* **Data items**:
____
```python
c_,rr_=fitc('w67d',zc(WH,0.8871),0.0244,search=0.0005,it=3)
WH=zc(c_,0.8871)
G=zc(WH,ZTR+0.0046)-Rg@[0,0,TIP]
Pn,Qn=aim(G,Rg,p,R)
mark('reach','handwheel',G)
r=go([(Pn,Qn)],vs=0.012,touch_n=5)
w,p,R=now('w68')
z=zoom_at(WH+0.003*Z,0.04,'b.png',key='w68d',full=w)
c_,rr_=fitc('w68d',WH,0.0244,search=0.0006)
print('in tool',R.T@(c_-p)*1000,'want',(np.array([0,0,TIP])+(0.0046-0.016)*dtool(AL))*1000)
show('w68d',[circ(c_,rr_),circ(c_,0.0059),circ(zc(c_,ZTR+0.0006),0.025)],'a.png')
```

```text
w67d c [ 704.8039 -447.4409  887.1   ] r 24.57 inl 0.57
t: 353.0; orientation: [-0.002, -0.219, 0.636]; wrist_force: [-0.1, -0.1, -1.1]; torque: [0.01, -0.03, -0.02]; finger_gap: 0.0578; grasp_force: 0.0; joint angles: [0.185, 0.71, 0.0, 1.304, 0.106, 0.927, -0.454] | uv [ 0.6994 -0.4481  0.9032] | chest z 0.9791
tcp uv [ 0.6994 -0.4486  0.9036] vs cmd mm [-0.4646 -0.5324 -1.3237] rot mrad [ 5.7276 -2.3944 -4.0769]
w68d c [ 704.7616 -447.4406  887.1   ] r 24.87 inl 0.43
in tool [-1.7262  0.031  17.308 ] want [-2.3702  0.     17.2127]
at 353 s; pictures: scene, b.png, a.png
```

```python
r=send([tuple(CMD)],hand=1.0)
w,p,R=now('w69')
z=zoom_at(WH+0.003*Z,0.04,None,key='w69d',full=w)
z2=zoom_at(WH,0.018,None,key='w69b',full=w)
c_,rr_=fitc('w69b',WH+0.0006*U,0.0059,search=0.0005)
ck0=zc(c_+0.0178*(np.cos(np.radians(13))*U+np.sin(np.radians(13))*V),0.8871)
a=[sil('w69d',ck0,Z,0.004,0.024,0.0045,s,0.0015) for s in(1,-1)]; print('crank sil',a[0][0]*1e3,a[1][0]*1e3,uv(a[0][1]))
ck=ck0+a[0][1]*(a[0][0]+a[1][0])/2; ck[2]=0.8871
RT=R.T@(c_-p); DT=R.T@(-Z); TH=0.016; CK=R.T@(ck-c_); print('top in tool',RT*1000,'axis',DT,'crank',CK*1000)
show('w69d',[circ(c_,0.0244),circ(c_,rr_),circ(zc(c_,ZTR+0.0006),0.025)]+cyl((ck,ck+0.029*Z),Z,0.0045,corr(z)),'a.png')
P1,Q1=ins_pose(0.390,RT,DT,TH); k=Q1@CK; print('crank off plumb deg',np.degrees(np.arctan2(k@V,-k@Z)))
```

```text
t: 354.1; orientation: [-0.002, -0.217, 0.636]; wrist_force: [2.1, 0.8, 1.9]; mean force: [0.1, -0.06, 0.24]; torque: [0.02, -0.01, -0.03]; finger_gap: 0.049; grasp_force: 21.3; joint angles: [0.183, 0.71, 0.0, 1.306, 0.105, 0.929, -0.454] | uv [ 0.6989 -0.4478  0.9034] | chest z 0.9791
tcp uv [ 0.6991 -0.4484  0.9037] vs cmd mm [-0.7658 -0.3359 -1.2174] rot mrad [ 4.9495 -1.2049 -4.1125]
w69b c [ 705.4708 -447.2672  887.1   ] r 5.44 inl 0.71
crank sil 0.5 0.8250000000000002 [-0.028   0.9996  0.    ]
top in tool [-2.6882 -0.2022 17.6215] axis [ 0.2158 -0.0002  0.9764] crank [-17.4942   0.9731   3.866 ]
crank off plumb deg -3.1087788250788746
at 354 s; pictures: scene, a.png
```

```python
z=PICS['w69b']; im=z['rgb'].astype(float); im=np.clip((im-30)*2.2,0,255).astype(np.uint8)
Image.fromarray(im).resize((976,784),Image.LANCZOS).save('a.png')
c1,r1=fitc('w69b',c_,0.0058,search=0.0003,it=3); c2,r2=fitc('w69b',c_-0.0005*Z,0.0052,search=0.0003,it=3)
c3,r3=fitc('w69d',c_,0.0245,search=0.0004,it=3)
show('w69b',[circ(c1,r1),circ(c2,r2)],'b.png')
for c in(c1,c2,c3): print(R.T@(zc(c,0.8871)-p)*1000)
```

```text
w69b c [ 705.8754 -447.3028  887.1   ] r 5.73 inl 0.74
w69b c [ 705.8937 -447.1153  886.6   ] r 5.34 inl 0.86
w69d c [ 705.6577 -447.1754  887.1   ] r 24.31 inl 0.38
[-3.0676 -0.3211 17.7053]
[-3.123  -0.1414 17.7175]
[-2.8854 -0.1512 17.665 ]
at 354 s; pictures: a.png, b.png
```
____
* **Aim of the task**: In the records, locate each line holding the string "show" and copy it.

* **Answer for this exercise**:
show('w68d',[circ(c_,rr_),circ(c_,0.0059),circ(zc(c_,ZTR+0.0006),0.025)],'a.png')
show('w69d',[circ(c_,0.0244),circ(c_,rr_),circ(zc(c_,ZTR+0.0006),0.025)]+cyl((ck,ck+0.029*Z),Z,0.0045,corr(z)),'a.png')
show('w69b',[circ(c1,r1),circ(c2,r2)],'b.png')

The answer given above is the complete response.